Die Verwundeten hatte es eilig, die Röntgenuntersuchung ihrer Knochen zu bekommen, und danach schoben sie den "Unfallverursacher" raus und machten mit ihm woanders einen privaten Deal.

Keiner will mit der Polizei zu tun haben

Warum privat? Nach chinesischem traditionellem Denken heißt es: "Versuche erst den Fehler weniger ernst klingen zu lassen und verkleinere ihn dann zu nichts." Von dieser Idee beeinflusst, wird es zum ersten Tipp von Chinesen bei Unfällen: "Lieber Geld verlieren und dadurch Unglück vermeiden." Sprich: Sofort etwas bezahlen, statt sich mit Polizei und Versicherungen herumzuschlagen.

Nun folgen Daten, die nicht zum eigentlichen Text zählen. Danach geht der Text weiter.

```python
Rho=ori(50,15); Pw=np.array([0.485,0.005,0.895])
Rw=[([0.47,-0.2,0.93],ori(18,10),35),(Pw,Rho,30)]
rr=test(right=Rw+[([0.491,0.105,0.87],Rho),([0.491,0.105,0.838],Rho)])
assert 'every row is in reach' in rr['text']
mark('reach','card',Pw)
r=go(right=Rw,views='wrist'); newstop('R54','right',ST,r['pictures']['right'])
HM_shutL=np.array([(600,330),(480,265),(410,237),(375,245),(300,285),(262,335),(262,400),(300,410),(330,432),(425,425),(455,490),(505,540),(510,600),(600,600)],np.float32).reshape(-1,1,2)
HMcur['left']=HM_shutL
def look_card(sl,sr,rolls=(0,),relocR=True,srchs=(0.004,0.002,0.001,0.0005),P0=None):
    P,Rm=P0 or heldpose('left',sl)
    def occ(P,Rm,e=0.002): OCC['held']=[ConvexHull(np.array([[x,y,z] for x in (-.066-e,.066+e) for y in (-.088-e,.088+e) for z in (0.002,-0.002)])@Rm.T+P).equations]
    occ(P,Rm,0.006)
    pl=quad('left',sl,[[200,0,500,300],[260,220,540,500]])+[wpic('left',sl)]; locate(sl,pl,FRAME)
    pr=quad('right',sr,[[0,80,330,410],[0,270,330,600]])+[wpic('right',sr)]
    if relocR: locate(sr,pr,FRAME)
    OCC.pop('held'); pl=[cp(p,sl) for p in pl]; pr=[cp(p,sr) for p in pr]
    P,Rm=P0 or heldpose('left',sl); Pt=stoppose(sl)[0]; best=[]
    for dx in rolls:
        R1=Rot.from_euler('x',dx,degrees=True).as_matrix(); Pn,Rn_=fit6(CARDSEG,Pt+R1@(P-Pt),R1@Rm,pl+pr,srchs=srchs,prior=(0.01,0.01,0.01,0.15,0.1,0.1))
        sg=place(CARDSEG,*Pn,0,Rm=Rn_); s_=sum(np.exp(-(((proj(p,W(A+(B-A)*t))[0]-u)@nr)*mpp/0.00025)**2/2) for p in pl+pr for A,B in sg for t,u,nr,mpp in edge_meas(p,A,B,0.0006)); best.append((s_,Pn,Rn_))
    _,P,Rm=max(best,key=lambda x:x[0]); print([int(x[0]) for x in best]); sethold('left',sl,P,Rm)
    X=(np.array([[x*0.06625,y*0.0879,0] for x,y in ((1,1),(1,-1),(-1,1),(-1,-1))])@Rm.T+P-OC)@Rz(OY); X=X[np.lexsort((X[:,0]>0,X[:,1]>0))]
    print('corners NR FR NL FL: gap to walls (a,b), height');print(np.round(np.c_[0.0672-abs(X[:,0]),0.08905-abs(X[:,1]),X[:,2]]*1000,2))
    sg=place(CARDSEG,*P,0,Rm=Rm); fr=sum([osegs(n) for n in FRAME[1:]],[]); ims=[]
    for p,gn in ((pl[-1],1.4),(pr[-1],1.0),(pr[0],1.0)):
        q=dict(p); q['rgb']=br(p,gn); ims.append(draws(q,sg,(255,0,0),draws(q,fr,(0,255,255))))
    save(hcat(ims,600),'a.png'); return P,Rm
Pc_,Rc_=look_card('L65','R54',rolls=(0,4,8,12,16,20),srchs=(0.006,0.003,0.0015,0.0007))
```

Vor allem unerfahrene Fahrer reagieren sehr nervös, wenn sie das erste Mal in eine solche Situation kommen. Wenn ihnen jemand "großzügig" vorschlägt, sich mit einer "kleineren Entschädigung" zufrieden zu geben, folgen sie dem und fühlen geradezu Dankbarkeit.

Auf der anderen Seite machen das unklare Gesetz bei solchen Scheinunfällen und die schwachen Strafen dafür den Gangs Mut. Zwar schreiben die Zeitungen regelmäßig über sie, aber man hört selten von Verhaftungen. In Shenzhen, der anderen großen Stadt in der Guangdong-Provinz, gilt es als Beleg für Scheinunfälle, wenn ein Mensch fünfmal in solche verwickelt ist.

Aber die betrogenen Fahrer kommen kaum an solche Daten. Wenn sie die Polizei anrufen, fehlt es ihnen an Beweisen für ihre Unschuld. Und da sie oft erst ein paar Tage nach dem Unfall zur Polizei gehen, sind ihre Klagen für die Beamten nur Geschwätz.